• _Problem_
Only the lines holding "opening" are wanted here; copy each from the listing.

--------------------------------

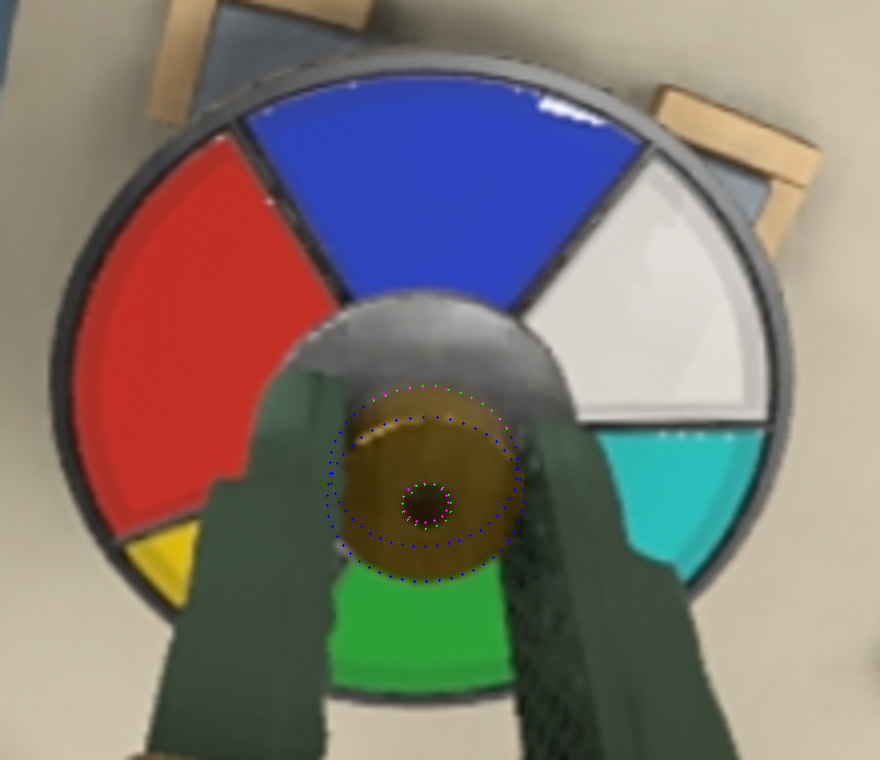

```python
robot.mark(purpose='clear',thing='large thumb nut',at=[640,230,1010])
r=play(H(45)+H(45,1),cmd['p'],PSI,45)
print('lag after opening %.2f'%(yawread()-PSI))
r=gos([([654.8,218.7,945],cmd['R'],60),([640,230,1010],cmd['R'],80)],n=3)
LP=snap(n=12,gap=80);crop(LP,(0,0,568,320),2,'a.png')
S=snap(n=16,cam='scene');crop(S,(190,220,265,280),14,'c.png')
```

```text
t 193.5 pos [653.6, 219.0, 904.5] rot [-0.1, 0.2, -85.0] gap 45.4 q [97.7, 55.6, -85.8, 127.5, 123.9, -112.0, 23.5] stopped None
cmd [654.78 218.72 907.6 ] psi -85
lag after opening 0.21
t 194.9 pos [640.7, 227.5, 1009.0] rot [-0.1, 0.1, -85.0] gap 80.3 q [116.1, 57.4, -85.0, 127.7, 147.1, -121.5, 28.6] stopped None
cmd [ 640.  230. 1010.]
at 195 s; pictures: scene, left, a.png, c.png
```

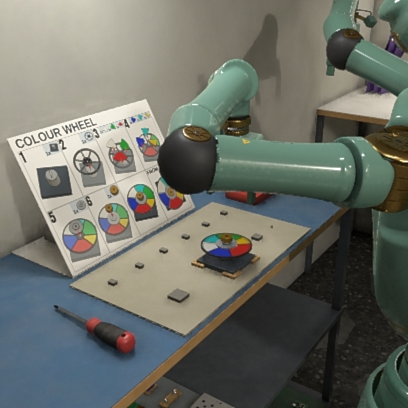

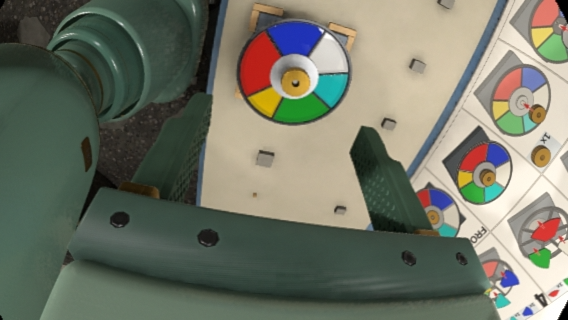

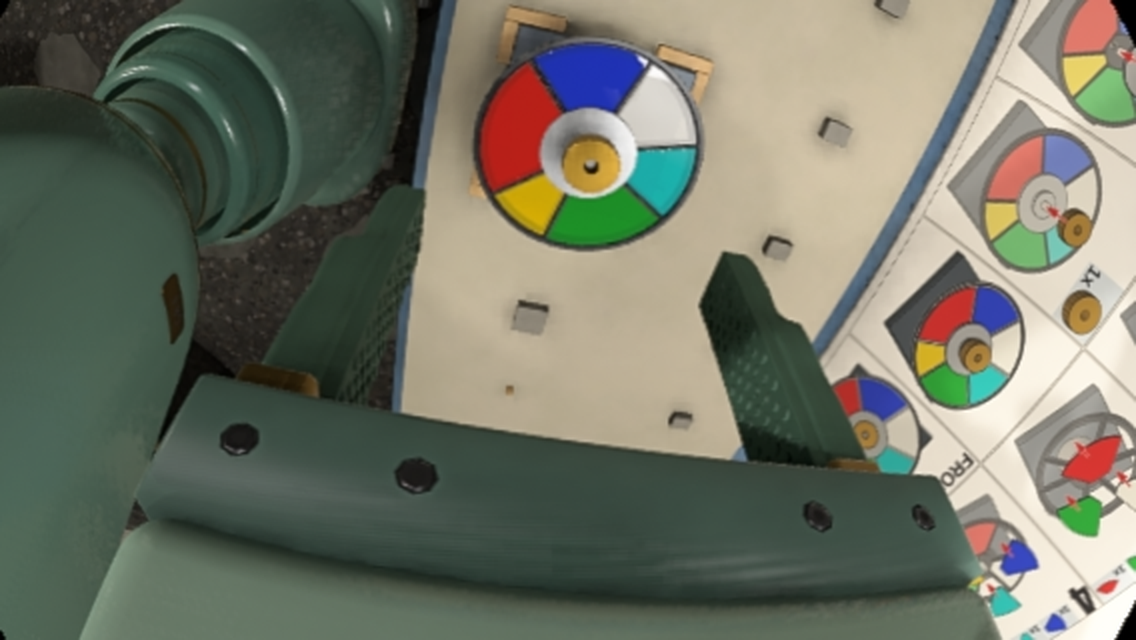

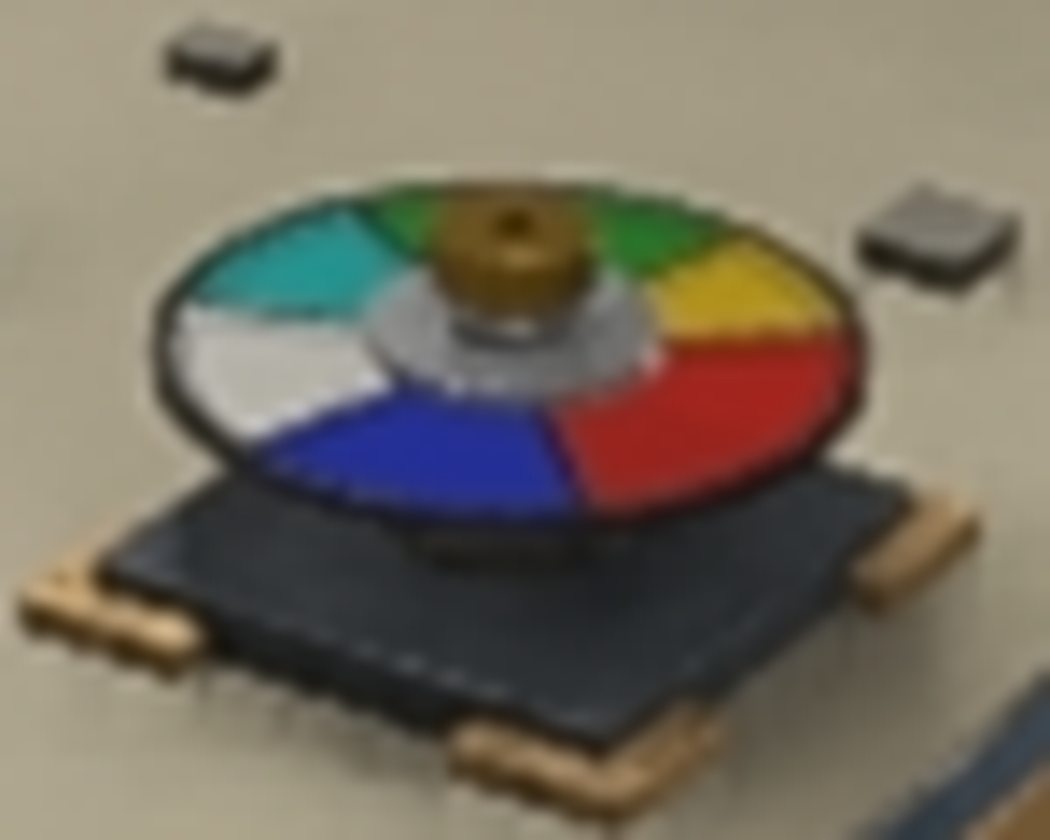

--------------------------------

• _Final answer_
print('lag after opening %.2f'%(yawread()-PSI))
lag after opening 0.21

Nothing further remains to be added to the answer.